False positives often lead to unnecessary (and sometimes harmful) follow-up screening and treatment — as well as to needless worry and anxiety.

Not only is the annual physical ineffective at improving health, say Mehrotra and Prochazka, it’s also quite costly to the U.S. economy, draining dollars from medical care with proven benefits.

“Cumulatively these visits cost more than $10 billion per year — similar to the annual costs of all lung-cancer care in the United States,” Mehrotra and Prochazka point out.

Nevertheless, they add, about one-third of U.S. adults continue to receive an annual physical within any given year.

Establishing trust

In his commentary in favor of the annual physical, Dr. Allan Goroll of Harvard Medical School argues that the “continued enthusiasm” among both patients and physicians for the annual physical — “despite the dearth of hard evidence for its benefit” — is exactly why the practice should continue.

Both patients and doctors, he argues “desire or need to establish and maintain a close, trusting relationship with the doctor they consider their personal physician.”

“Calls for abandoning the annual physical also ignore the powerful effect of the ‘laying on of hands,’ appreciated by healers over the centuries and recently documented in dramatic neurophysiological terms through functional neuroimaging,” he writes. “When performed in a thorough, gentle, and considerate manner, the physical examination can communicate caring and help build trust. From this perspective, the performance of the physician’s annual physical examination becomes as much an act of relationship building and continuity as it is a means of searching for clinically significant findings.”

Goroll would like to see improvements to the annual physical exam, however. He says it should become an “annual health review” — an hour-long visit not with a single doctor, but with a team of healthcare practitioners. Nurses and physician assistants could handle much of the preventive aspects of the visit, he suggests, with doctors stepping in to discuss more complex medical concerns.

Moving forward

Mehrotra and Prochazka aren’t convinced. They say there is no evidence that annual physicals build patient-physician relationships. Most patients establish relationships with their physicians by seeing them for other reasons, they point out. 

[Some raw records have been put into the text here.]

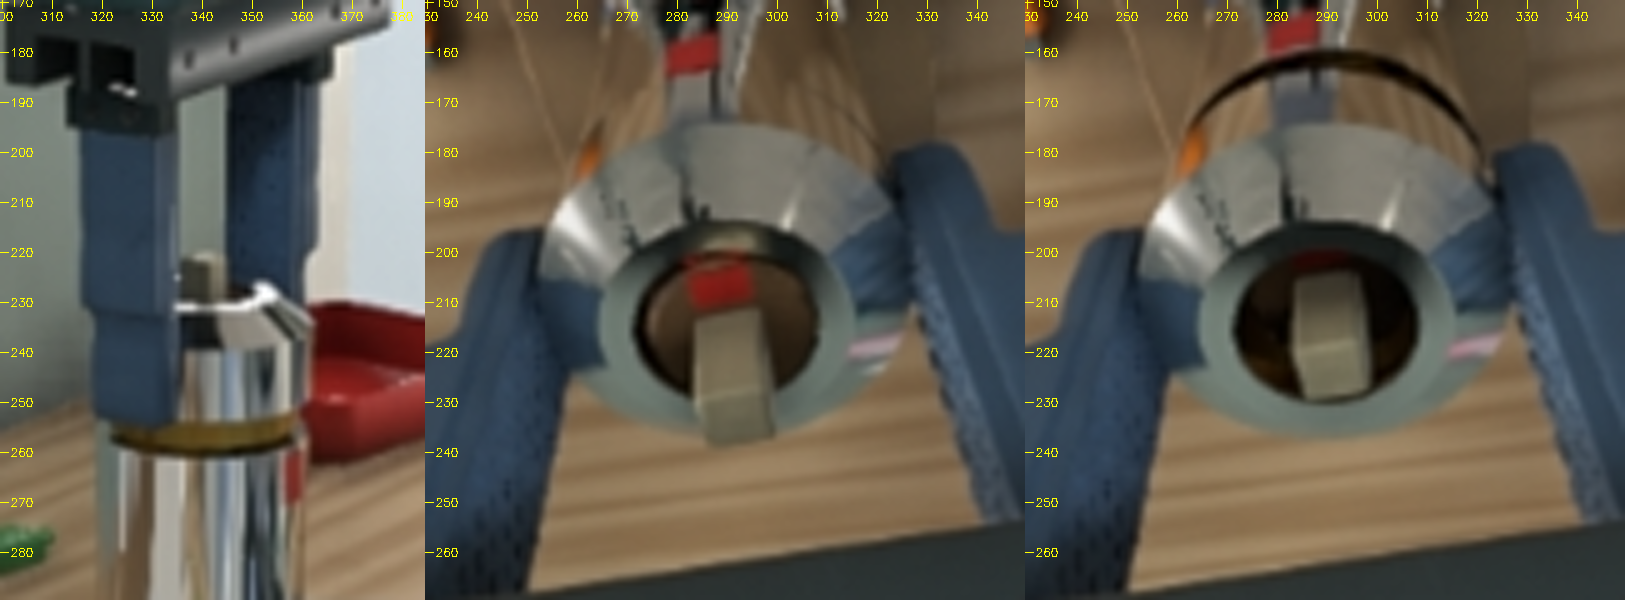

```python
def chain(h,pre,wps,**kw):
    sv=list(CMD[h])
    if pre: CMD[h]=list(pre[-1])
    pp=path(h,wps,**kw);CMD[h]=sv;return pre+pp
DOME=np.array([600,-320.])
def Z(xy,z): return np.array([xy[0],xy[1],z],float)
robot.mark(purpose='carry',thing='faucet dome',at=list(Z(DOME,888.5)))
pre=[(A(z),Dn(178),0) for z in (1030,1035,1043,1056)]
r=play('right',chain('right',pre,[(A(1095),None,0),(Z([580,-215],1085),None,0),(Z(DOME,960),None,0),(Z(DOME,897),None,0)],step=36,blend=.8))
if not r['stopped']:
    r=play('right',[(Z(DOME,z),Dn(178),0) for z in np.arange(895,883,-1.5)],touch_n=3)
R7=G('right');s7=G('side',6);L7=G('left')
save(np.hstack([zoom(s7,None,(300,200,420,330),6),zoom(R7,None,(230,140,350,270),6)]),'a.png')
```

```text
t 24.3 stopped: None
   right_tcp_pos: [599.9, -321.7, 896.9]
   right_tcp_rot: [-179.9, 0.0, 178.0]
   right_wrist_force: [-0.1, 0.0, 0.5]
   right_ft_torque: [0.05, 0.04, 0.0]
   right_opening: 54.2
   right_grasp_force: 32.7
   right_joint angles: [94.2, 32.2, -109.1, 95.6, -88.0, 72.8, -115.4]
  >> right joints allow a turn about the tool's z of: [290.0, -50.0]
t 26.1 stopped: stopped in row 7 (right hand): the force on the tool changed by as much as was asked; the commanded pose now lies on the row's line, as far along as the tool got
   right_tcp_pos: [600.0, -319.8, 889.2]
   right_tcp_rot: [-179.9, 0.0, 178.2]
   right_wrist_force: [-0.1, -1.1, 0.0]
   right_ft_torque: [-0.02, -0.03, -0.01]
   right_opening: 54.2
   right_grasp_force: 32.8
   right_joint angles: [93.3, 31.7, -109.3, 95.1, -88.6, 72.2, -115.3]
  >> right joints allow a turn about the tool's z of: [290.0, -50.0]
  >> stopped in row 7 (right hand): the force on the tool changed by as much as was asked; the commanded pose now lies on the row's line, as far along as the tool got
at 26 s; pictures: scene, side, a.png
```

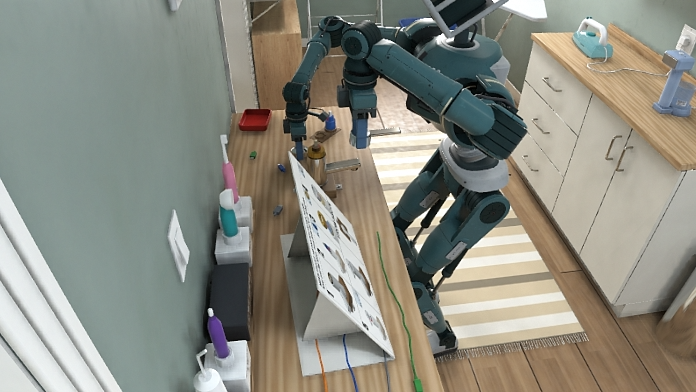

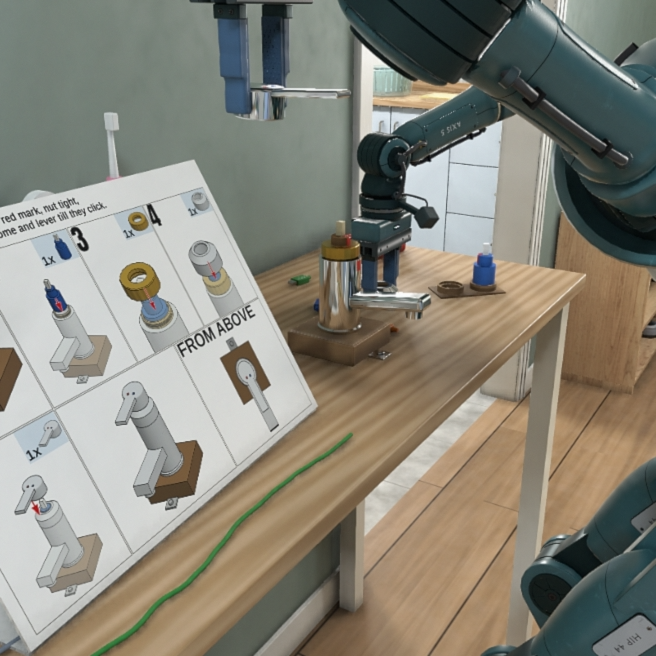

As for the minority of patients who have not seen a physician for a given period or who have recently switched doctors, scheduling a “primary care maintenance visit” every three years or so would be sufficient to establish a relationship with their physician, the two doctors argue.

“We believe it’s time to act on [the] evidence and stop wasting precious primary care time by having a third of the adult population come in for such visits,” they conclude. “Eliminating coverage for annual physicals, shifting our approach to preventive care delivery, and creating and reimbursing for a visit whose sole goals is to establish primary care relationships are key first steps to move us forward.” 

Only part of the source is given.